I used to cut up quite a lot of panels, and I was forever reversing width and length. My usual was to require some pieces longer than 4', so need to cut the 8'x4' the other way. Having carefully done that I would take it to the panel saw and promptly cut it the wrong way round. Did that twice in a row once.

John
 
Sorry to hear about your troubles Chris but that's a good point about tiredness in all things really. I was coming off a slip road onto the M1 the other week and a lorry driver, obviously asleep at the wheel, clipped my wing mirror and then proceeded to crash into the hard shoulder, fortunately no one was hurt in that incident but there you have it, tiredness, stop, rest and if you have to then continue, a lesson for us all!
 
Chris. That really is a bugger, mate. Sorry to hear it - as Alf says, it's never Pine!!!

Of course I would never do anything like that :wink:

Cheers

Tony

Who's slyly kicking that huge box of 'offcuts' into a corner :oops:
 
Tony":3ofv9oem said:
Who's slyly kicking that huge box of 'offcuts' into a corner :oops:
Crumbs, Tony, you must be good. :shock: If I try to kick my box of "offcuts" anywhere I darn near bust my foot... :lol:

Cheers, Alf
 
Thanks for the sympathy folks. As you've said, at least I wasn't hurt. It really is so easy to make a slip I have resolved to think three times when I tell myself "I'll just do this before quitting for the night" I might just keep from losing time, walnut and fingers!
 
here here neil.


Having experienced a semi finger amputation (via a grinder) I`d say you should be CHUFFED that you still have all digits :shock:

what is it they say? ............
"normal people learn from their mistakes, clever people learn from others`"

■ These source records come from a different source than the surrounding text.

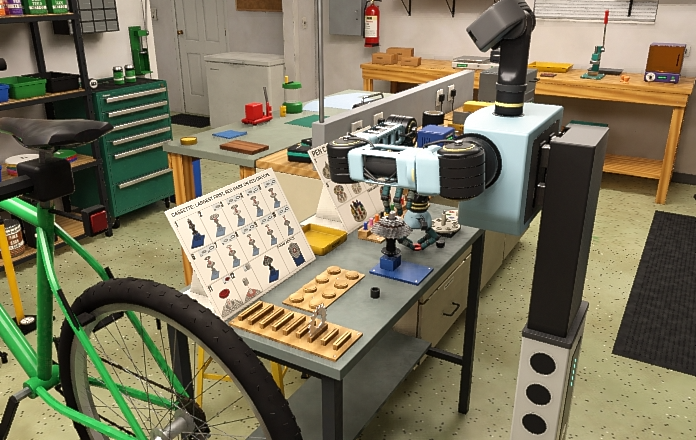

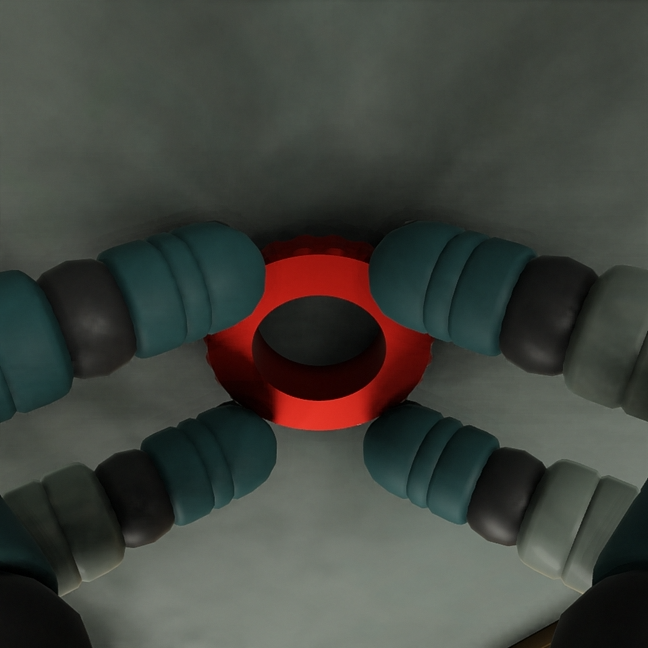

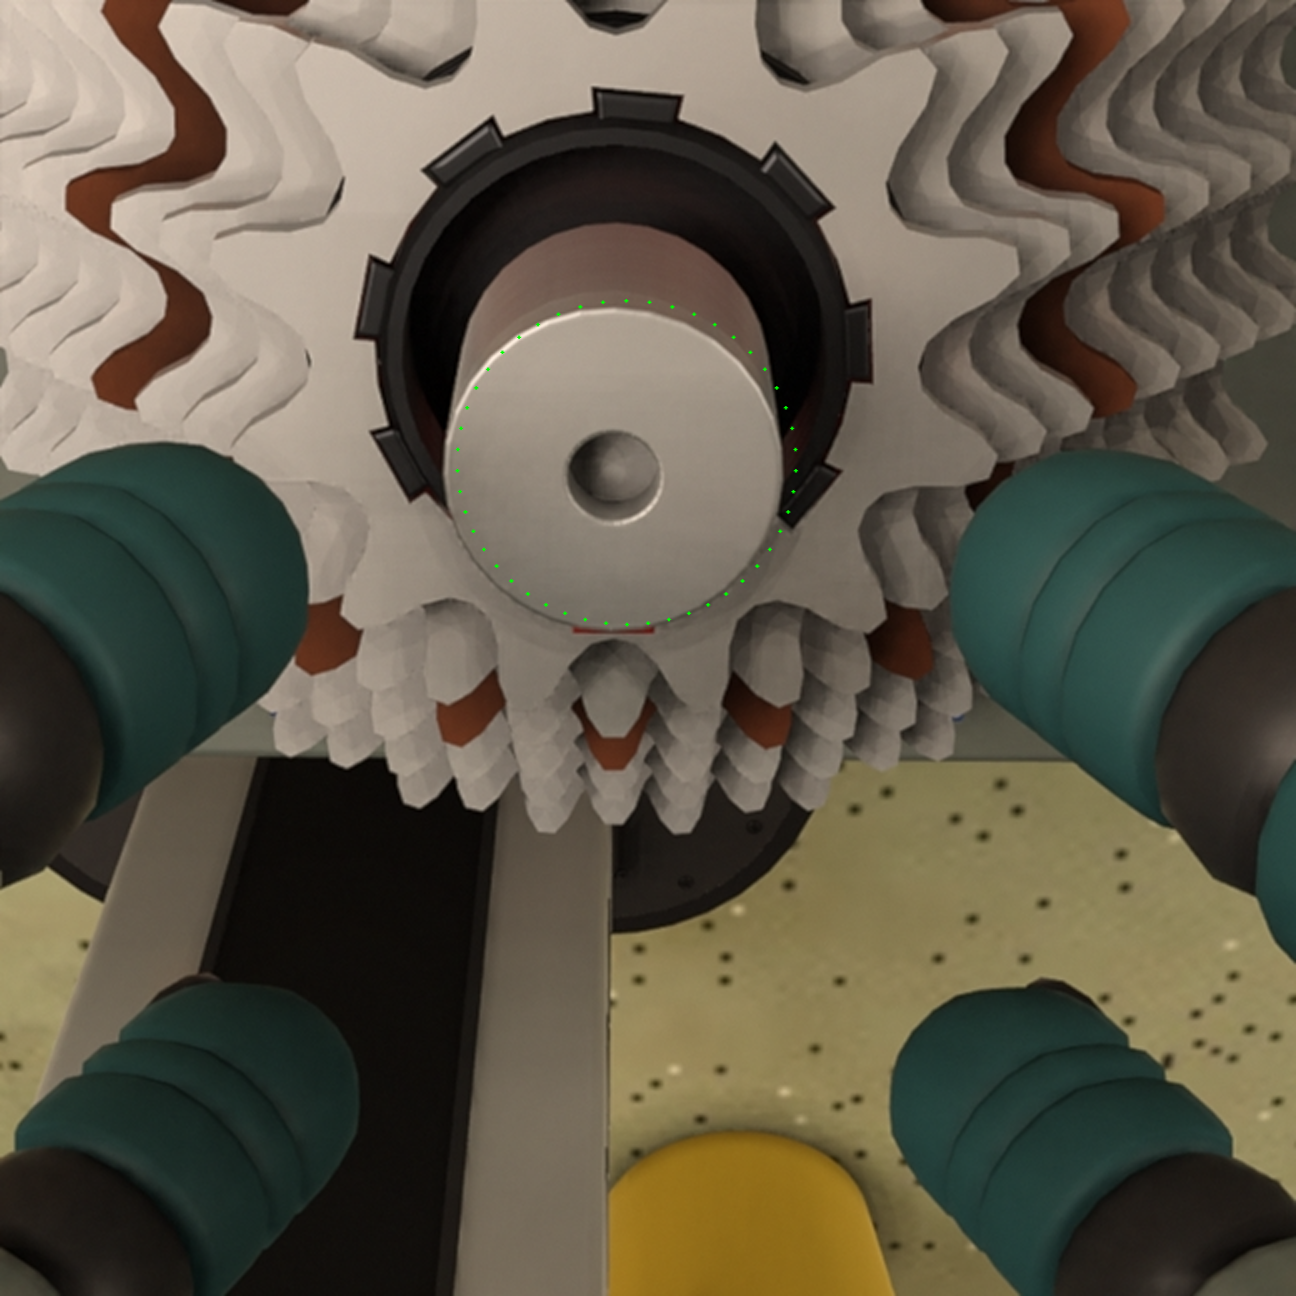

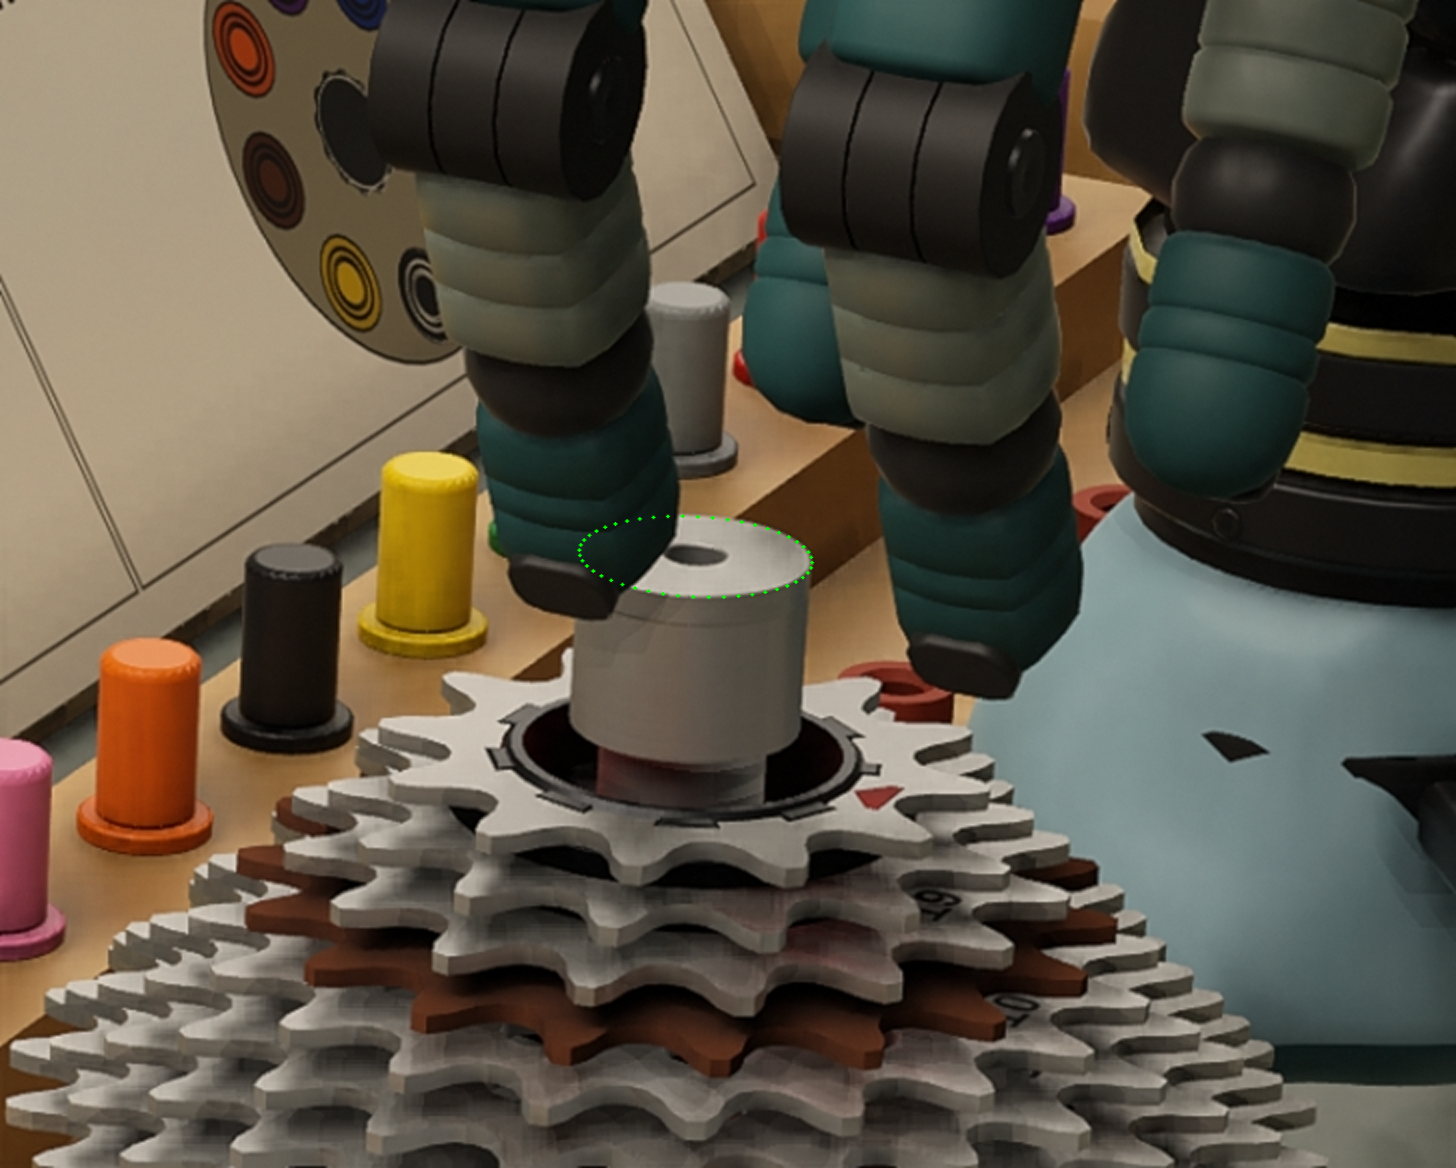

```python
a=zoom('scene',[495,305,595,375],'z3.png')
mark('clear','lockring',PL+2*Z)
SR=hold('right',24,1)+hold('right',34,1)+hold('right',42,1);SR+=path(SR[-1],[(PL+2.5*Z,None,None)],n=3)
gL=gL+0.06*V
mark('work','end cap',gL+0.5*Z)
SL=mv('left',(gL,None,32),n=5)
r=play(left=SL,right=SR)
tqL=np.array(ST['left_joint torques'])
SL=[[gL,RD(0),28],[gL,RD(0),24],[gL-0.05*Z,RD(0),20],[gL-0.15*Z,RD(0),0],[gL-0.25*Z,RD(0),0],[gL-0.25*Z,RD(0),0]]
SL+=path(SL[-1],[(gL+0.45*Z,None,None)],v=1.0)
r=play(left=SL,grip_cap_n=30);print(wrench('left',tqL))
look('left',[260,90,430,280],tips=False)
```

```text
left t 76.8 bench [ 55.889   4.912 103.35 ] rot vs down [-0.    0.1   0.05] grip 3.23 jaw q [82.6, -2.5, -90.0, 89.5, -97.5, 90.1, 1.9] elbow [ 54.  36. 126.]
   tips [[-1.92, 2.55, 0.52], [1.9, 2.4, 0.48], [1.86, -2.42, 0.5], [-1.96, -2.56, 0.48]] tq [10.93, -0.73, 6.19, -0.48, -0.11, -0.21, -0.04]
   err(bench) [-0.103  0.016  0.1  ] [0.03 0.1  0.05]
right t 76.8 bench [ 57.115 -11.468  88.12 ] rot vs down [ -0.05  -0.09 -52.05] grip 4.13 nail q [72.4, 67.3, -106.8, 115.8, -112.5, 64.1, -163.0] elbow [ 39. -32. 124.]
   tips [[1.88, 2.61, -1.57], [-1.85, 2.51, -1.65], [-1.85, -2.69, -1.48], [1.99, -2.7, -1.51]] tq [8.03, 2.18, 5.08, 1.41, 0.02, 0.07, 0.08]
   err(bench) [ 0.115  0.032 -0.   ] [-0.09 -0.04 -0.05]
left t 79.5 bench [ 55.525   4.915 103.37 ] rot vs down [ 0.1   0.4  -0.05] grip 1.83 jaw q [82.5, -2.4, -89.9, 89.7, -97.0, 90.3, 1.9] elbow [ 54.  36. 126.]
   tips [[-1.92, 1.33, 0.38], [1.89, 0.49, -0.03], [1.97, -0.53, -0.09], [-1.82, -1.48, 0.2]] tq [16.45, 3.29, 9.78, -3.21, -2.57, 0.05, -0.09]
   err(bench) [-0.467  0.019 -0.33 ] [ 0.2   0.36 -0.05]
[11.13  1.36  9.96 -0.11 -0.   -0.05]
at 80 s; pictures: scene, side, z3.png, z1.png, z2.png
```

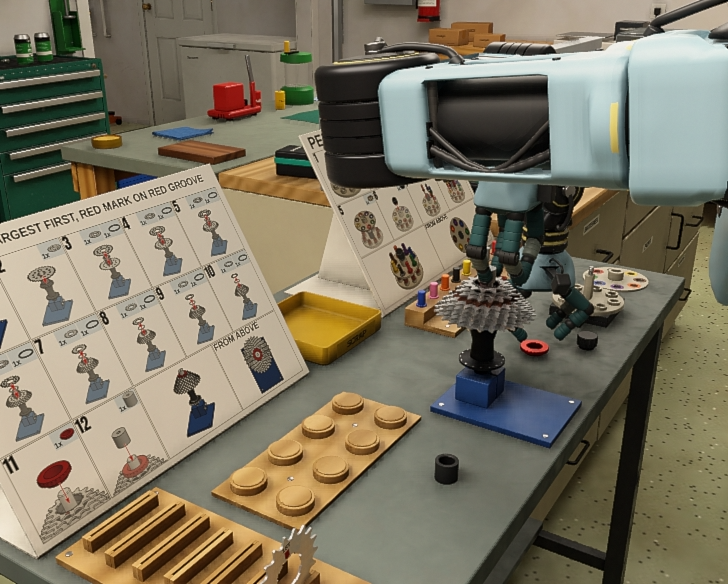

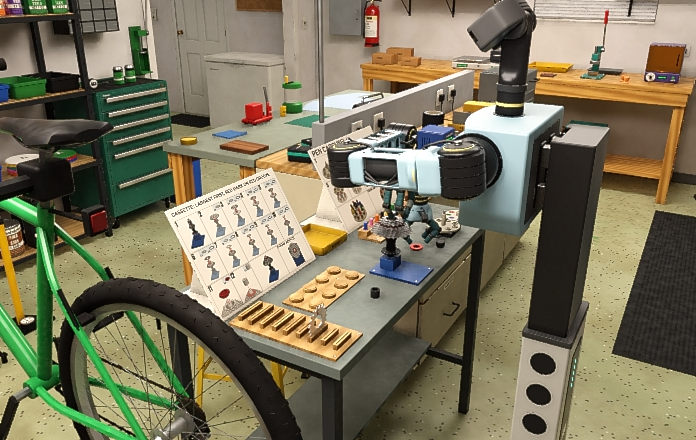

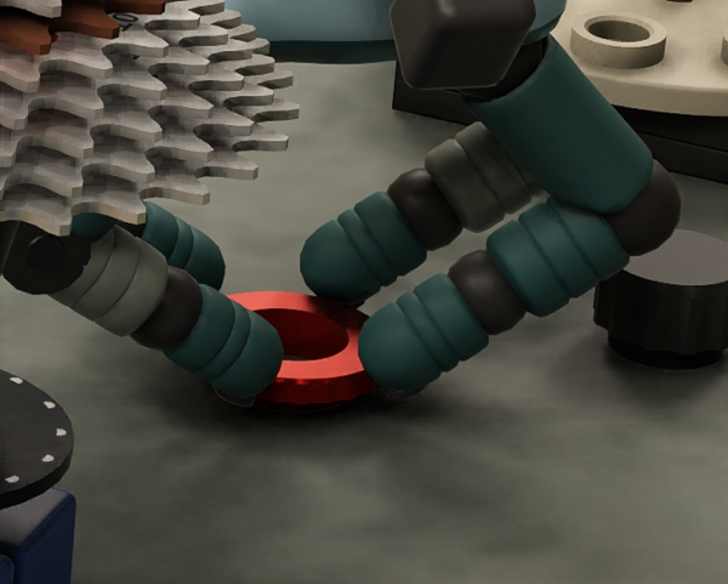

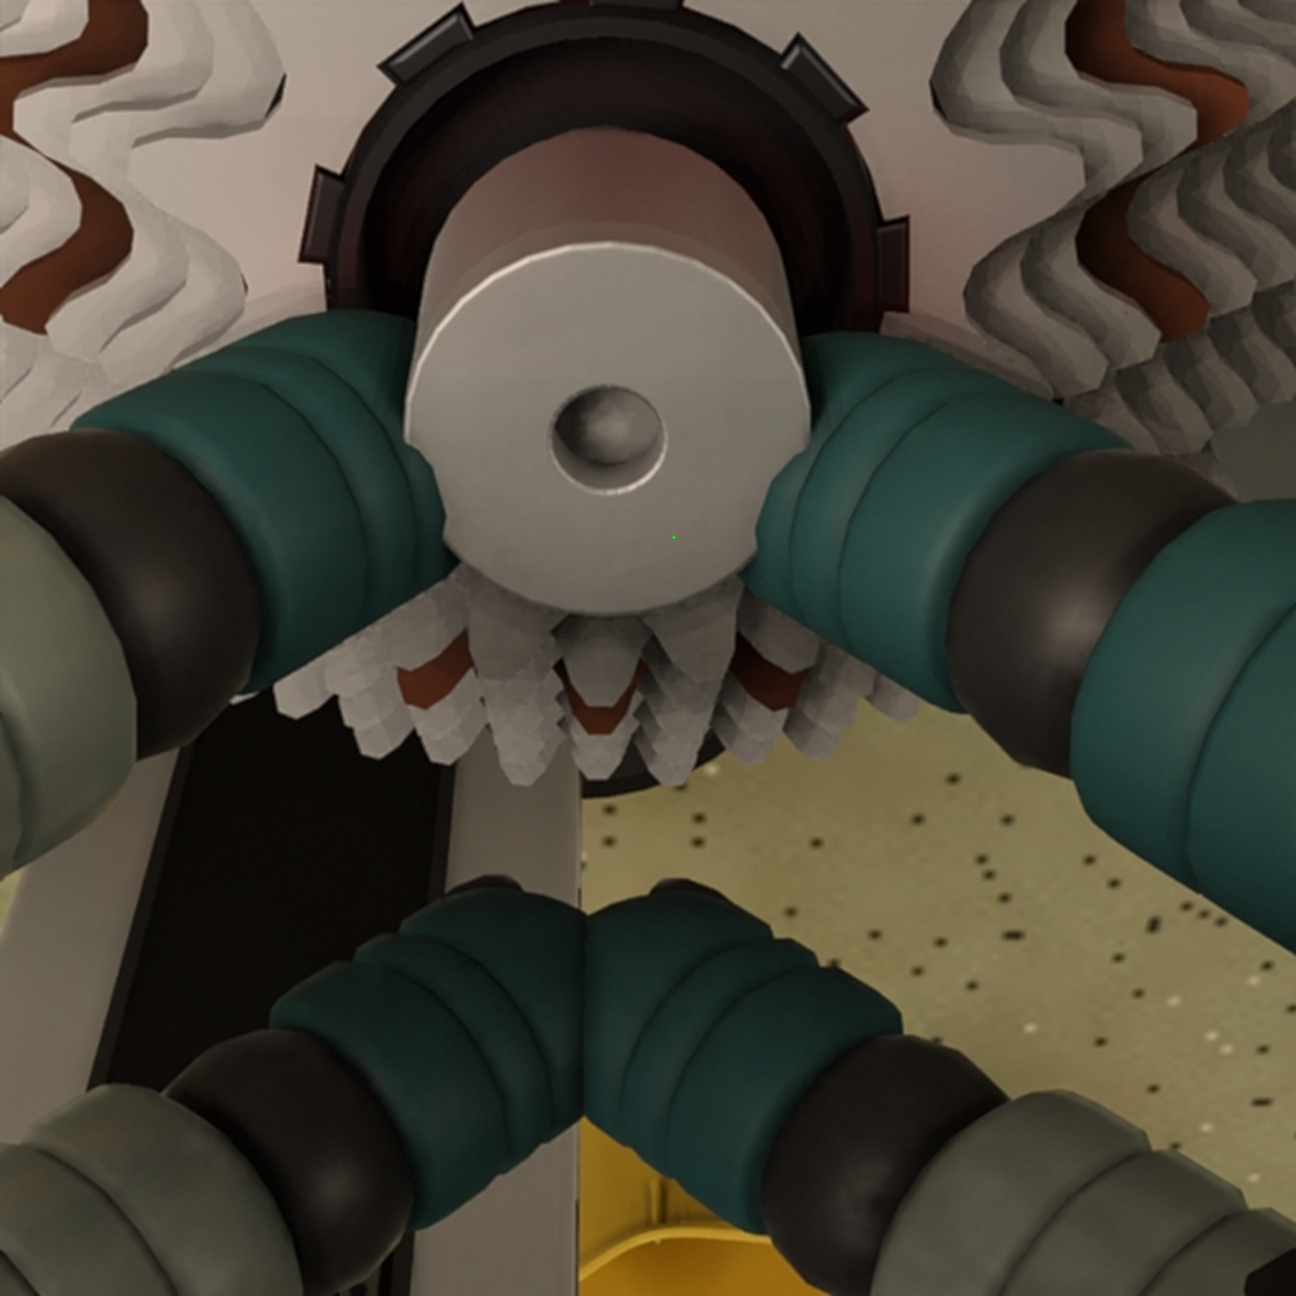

at the end of the day ITS JUST NOT WORTH IT, leave it for another day.

steve
 
Chris,
I know how you feel. I felt the same when I had ripped six laminations from the remainder of a board of Tasmanian blackwood, and then docked them 100 mm too short to make a rocker, through misreading the measurement. The result is that one of my rocking chairs has two-tone rockers, since I had to cut the laminations from another board that did not match. So I have to try to think of it as a feature, rather than a mistake.

I am currently debarred from any serious woodwork due to a bout of 'flu, which is probably as bad as tiredness for inducing potentially disastrous mistakes.

Rocker
 
Rocker,

Your flu sounds miserable - get well soon! Meanwhile I guess you can think about making a petite chair with your (too) short laminations? Horrible feeling when you realise what you have just done, isn't it?